Advantages of the SICC

Rules and practice directions have been specifically formulated for the SICC and will provide it with the framework to hear cross-border commercial disputes. Some of the salient features are:

  • Joinder of third parties – Unlike arbitration, the SICC has the power to join third parties to an action, even if the third parties are not parties to a written jurisdiction agreement and do not consent to being joined as a party. Arguably the SICC will not exercise this power if the third party will be in breach of an arbitration agreement. In any event, a State or the sovereign of a State may not be made a party to an action in the SICC (whether by joinder or otherwise) unless it has submitted to the jurisdiction of the SICC under a written jurisdiction agreement.
  • Foreign legal representation - Parties may be represented by foreign lawyers in cases which have no substantial connection to Singapore (known as “offshore cases”), as well as in cases where the subject matter or issues in dispute give rise to questions of foreign law.
  • Laws of Evidence and Foreign Law - Parties may apply to exclude the application of Singapore’s laws of evidence. As with arbitration, the SICC may allow parties to choose to apply alternative rules of evidence, with which they may be more familiar. The SICC may, upon the application of a party, order that any question of foreign law be determined on the basis of submissions, without requiring formal proof by experts.
  • Confidentiality of Proceedings - Proceedings will generally take place in open court, but parties will have the option to apply for the proceedings to be confidential. In deciding to make a confidentiality order, the SICC will take into account whether: (i) the case is an offshore case; and (ii) there is an agreement between the parties on the making of such an order.
  • Right of Appeal - Decisions of the SICC may be appealed to the Singapore Court of Appeal, although parties will be allowed to contractually exclude or limit this right of appeal. If the parties agree in writing to waive, limit or vary the right to appeal against any judgment or order of the SICC, then an appeal may be brought only to the extent as agreed between the parties.

Enforcement

The Supreme Court of Judicature (Amendment) Act 2014 stipulates that parties who have agreed to submit to the jurisdiction of the SICC shall, unless expressly stated otherwise, also be considered to have agreed to submit to the exclusive jurisdiction of the SICC, to carry out any SICC judgment without undue delay and to waive any recourse to any court or tribunal outside Singapore against any SICC judgment and the enforcement of such a judgment.

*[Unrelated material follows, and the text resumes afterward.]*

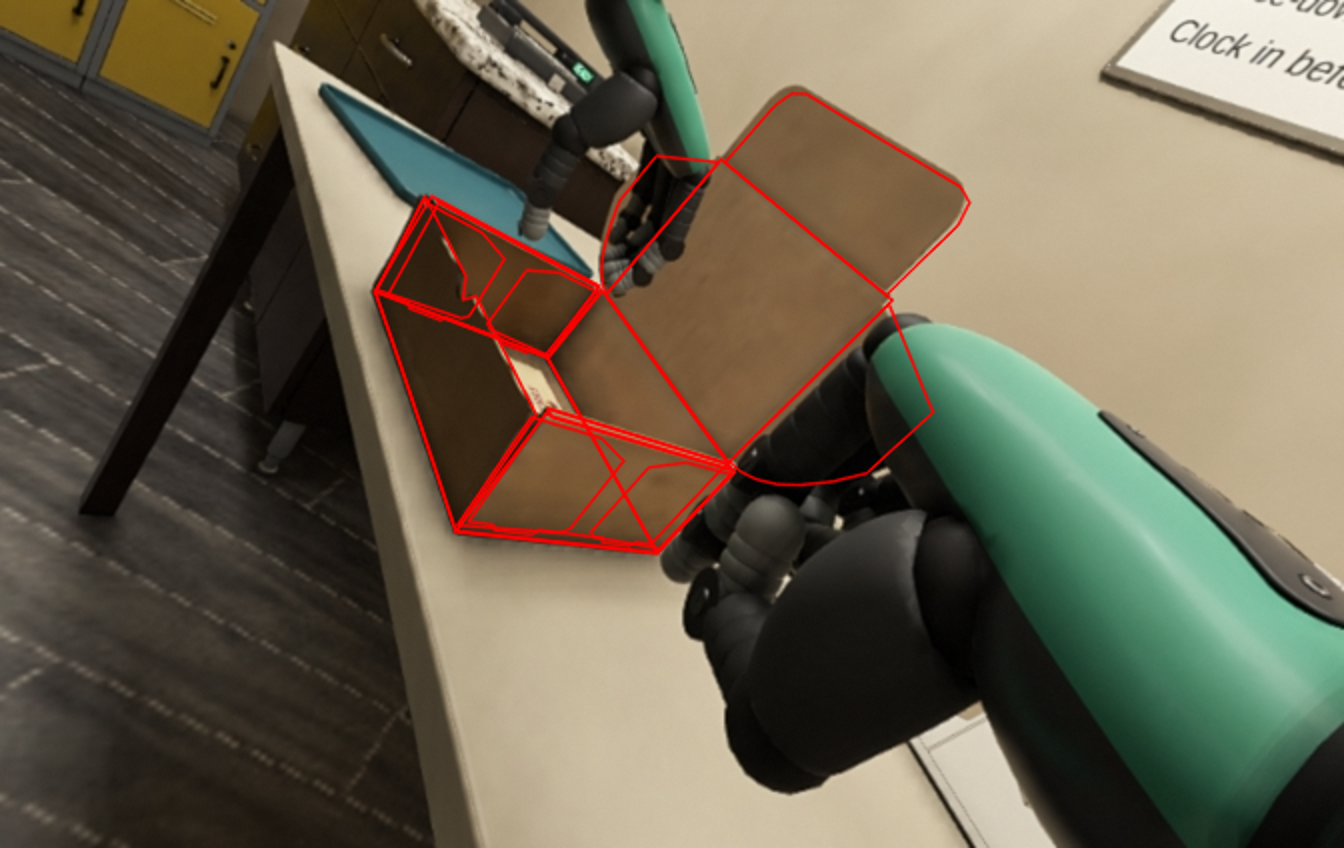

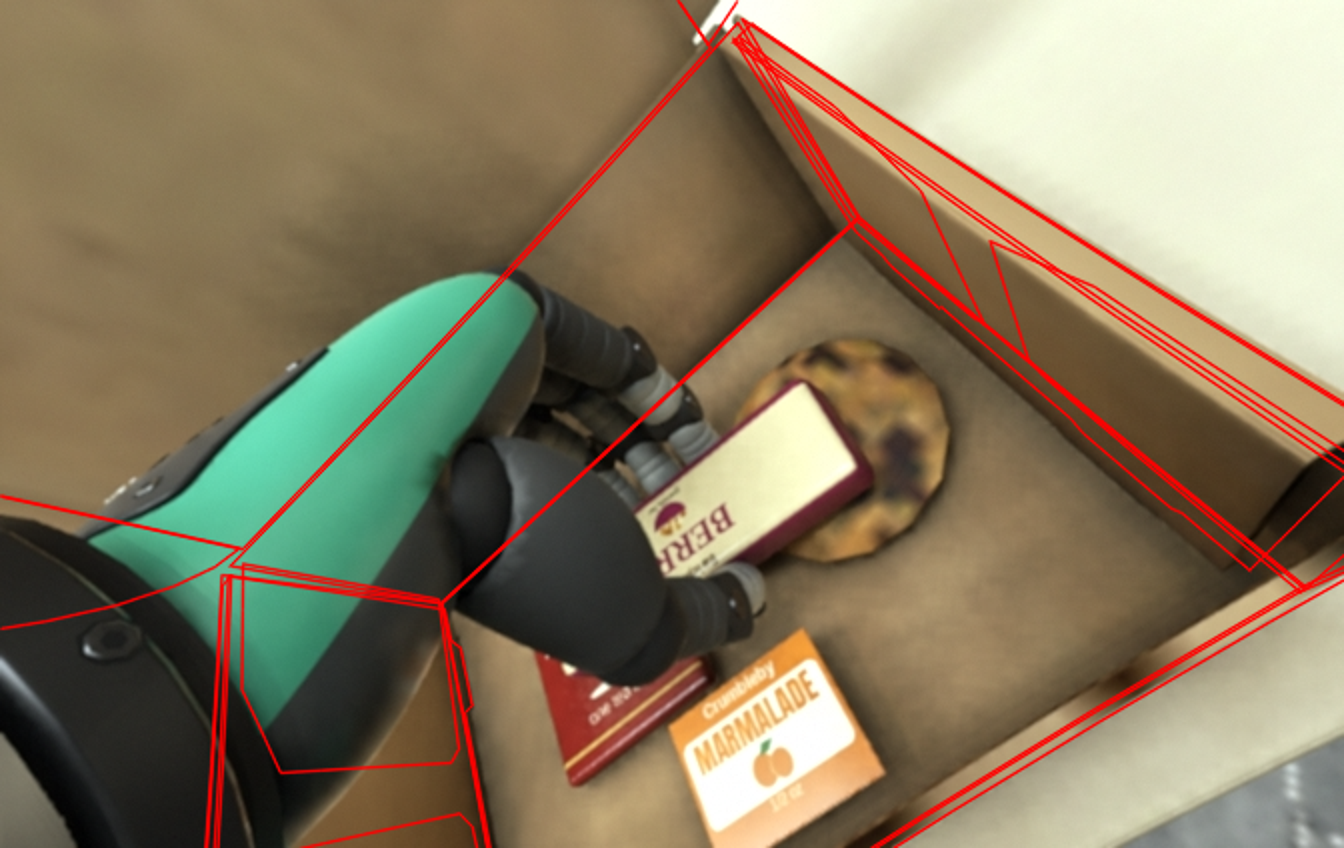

In contrast to international arbitral awards that are enforceable by way of the New York Convention on the Enforcement of Foreign Arbitral Awards, SICC judgments have the status of a Singapore High Court judgment. Their enforceability in a foreign jurisdiction would be dependent on the principles governing the recognition of foreign judgments in that jurisdiction. This is a possible disadvantage of an SICC judgment compared to an arbitral award. The current disparity between the enforceability of SICC judgments and arbitration awards may restrict the circumstances in which parties will prefer the SICC to situations where enforcement will take place in Singapore itself, or in a country where parties are relatively confident a Singapore judgment will be enforced.

Conclusion

The SICC’s combination of international expertise and commercially focussed rules should make it an attractive forum for resolving international banking and finance disputes. For multi-party disputes involving jurisdictions that allow enforcement of Singapore judgments, the SICC may be preferred to arbitration. And for complex financial disputes centred in Asia, the SICC may be more practical than litigation in London or New York.